I’ve just seen the first really good scary movie of 2024. It’s called Out of Darkness and it’s set 45,000 years ago, in a prehistoric age when the land was “old and dark,” as one of the characters intones over a fire.
Let me just say that I love when this happens, when a cut-above genre movie emerges out of the dreck-y flotsam of the January/February movie season and sets the bar for the rest of the year. Last year it was M3GAN. In 2022 it was X (though we had to wait till March). In 2021, Saint Maud. The all-time example is Get Out in 2017—a still unmatched early-year surprise (that should have won best picture, dammit).
Out of Darkness, which is showing in limited theaters, is a survival tale: Six Paleolithic characters against a dark force hunting them when the sun goes down. And like any good late-night film, it takes no time to get moving, though let me first set a few things straight. This debut feature from the Scottish director Andrew Cumming is indeed set during the Stone Age, and so the characters speak an (invented) language, one devised with the help of an academic advisor and translated via subtitles. Are you down for 90 minutes of gibberish…or “Tola” (as it’s identified in the press notes, a mix of Arabic and Basque and Sanskrit)? I was first amused, and then quickly impressed with the actors’ fluency and commitment. Another thing: the cast—a highly athletic crew of mostly UK newcomers—do wear furs and tote spears, but it took me a moment to buy they were Paleolithic given how relatively kempt and attractive they all are.
No matter; this movie is a stylish, breathless wonder, shot in the stunning Scottish Highlands in spectral natural light and set to a percussive, thumping score. It’s more thriller than horror film, though there are bouts of visceral violence and when the group plunges into a old-growth forest, the Blair Witch vibes fully descend. The setup is efficiently explained: This small group—two brothers, one with his pregnant partner and his son, plus a teenage hanger-on and a shifty forager—have crossed a sea in search of fertile land, only to find an inhospitable landscape of cold winds and barren earth (Scotland, presumably, but not named). They are starving and desperate to find shelter in distant mountain caves, but something is out there, menacing their route.

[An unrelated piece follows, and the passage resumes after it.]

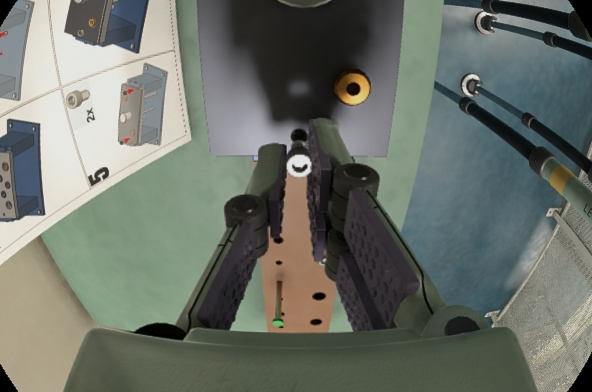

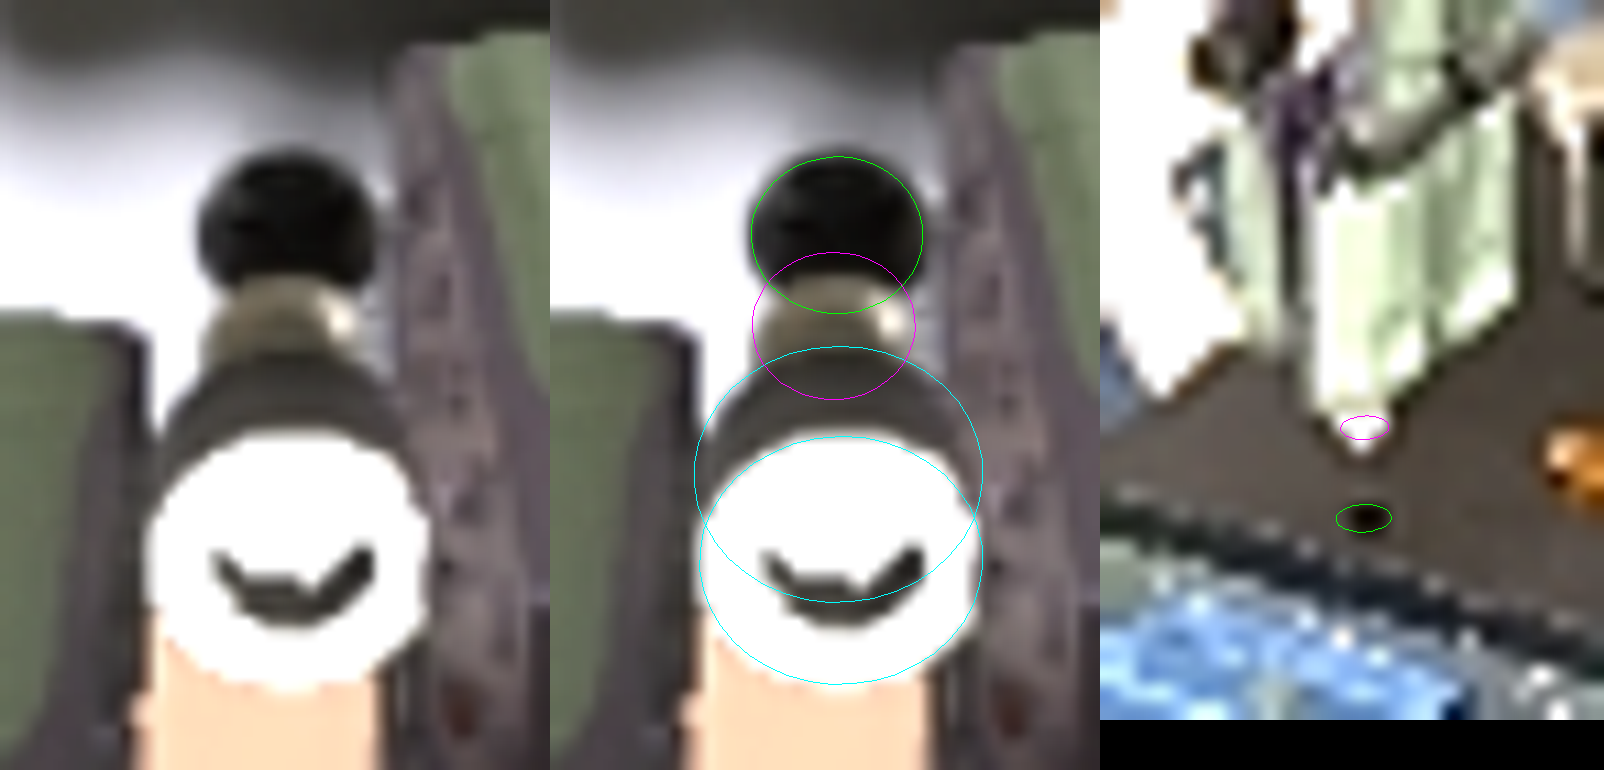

I loved how Cumming marries art-house sophistication with crowd-pleasing horror movie tropes—like the way the group is picked off one by one, and the order is in constant doubt. I also loved the way glimpses of the adversary—supernatural, bestial, or something else entirely—are doled out through mist, gloom, and shadow.
The movie looks amazing from the opening scene, but when the group braves the forest to save one of their own, the atmospherics are unparalleled: fugitive light, arboreal murk, and sounds that make you sit up. My only complaint with this beautifully engineered film is that a bit of didacticism creeps into the denouement. I wasn’t sure I needed Out of Darkness to teach me how a civilization is built (in Tola!), but forgive and forget: A movie this joltingly good deserves nothing but credit.